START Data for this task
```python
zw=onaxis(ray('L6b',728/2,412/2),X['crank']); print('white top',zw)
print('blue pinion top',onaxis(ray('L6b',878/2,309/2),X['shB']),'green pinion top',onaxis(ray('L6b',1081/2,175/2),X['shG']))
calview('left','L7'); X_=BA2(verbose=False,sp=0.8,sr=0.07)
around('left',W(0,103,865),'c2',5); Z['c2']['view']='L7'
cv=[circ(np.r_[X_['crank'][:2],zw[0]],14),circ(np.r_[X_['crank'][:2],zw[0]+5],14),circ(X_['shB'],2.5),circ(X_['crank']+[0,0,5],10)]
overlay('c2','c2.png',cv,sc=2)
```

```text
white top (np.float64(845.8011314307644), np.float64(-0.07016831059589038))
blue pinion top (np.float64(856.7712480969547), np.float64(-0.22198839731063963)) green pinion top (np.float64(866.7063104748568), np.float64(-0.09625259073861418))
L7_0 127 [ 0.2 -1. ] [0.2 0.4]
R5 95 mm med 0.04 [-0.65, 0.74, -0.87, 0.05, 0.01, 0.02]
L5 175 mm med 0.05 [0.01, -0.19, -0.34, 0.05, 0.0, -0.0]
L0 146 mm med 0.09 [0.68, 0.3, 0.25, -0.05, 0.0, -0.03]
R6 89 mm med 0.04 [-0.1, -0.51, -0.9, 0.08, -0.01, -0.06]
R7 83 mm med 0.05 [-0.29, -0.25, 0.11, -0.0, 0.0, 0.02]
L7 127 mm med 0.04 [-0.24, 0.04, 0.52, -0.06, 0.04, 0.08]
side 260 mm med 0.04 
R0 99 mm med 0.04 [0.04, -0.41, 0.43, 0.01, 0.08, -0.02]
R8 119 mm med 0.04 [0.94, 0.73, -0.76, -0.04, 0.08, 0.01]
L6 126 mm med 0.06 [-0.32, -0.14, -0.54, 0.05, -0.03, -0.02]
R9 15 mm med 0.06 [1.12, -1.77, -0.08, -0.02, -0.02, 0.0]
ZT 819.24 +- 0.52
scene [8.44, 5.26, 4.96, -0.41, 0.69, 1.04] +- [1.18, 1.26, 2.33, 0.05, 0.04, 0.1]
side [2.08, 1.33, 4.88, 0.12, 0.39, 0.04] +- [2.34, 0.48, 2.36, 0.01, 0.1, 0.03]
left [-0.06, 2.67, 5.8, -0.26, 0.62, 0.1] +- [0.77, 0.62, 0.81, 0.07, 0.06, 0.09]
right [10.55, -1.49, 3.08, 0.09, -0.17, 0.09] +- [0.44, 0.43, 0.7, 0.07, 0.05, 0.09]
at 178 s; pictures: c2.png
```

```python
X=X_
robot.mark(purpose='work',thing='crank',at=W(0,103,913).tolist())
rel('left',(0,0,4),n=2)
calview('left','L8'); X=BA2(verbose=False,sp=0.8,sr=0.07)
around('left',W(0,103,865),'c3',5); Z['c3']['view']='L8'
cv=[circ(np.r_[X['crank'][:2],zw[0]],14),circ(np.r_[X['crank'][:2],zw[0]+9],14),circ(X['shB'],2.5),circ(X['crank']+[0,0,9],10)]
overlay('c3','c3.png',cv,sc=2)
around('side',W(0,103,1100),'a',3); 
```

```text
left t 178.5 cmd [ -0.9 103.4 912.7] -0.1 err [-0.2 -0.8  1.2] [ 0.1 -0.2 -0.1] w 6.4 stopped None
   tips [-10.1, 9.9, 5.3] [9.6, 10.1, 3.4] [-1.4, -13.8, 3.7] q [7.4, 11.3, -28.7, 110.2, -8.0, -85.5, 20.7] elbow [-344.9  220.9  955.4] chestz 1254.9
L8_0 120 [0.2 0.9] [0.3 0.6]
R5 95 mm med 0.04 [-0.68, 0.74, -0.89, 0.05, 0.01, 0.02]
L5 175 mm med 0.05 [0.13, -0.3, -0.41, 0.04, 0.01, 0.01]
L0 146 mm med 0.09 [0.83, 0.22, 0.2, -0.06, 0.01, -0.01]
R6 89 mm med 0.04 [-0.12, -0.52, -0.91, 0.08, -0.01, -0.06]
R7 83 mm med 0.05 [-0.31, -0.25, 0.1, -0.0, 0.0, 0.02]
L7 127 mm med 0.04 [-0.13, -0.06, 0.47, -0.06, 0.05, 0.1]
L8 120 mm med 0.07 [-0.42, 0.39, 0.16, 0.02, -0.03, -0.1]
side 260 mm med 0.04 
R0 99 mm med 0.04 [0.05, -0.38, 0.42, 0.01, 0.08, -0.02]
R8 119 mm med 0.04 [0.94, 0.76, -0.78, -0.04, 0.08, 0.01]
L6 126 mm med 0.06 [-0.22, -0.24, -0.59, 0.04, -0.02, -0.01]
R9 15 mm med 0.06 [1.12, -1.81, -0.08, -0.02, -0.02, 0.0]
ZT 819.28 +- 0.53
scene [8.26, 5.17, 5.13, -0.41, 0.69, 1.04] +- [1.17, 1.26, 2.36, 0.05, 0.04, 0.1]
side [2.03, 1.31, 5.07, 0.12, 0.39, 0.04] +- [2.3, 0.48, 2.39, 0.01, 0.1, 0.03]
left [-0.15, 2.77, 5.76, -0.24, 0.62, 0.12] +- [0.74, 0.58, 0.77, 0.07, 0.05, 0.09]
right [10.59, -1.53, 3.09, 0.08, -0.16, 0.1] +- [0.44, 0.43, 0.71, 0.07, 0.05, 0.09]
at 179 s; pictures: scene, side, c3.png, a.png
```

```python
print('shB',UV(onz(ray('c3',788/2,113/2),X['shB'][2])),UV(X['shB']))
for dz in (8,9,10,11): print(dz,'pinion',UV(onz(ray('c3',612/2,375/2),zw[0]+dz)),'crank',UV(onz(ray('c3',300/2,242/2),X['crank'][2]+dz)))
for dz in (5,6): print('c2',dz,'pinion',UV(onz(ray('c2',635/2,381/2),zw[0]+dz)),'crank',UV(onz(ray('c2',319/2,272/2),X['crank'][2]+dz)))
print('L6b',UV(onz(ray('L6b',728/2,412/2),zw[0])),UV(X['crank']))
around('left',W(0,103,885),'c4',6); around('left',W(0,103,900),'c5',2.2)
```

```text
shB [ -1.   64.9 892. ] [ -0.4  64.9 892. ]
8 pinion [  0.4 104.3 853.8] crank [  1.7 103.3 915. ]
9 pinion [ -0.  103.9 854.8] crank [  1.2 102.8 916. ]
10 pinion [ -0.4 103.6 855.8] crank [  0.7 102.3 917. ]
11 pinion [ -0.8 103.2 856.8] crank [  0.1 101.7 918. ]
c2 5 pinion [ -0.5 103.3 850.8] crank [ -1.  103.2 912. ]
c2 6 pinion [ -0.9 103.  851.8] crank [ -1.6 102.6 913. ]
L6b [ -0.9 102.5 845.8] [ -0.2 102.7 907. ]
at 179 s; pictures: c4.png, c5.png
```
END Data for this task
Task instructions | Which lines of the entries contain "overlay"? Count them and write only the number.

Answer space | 2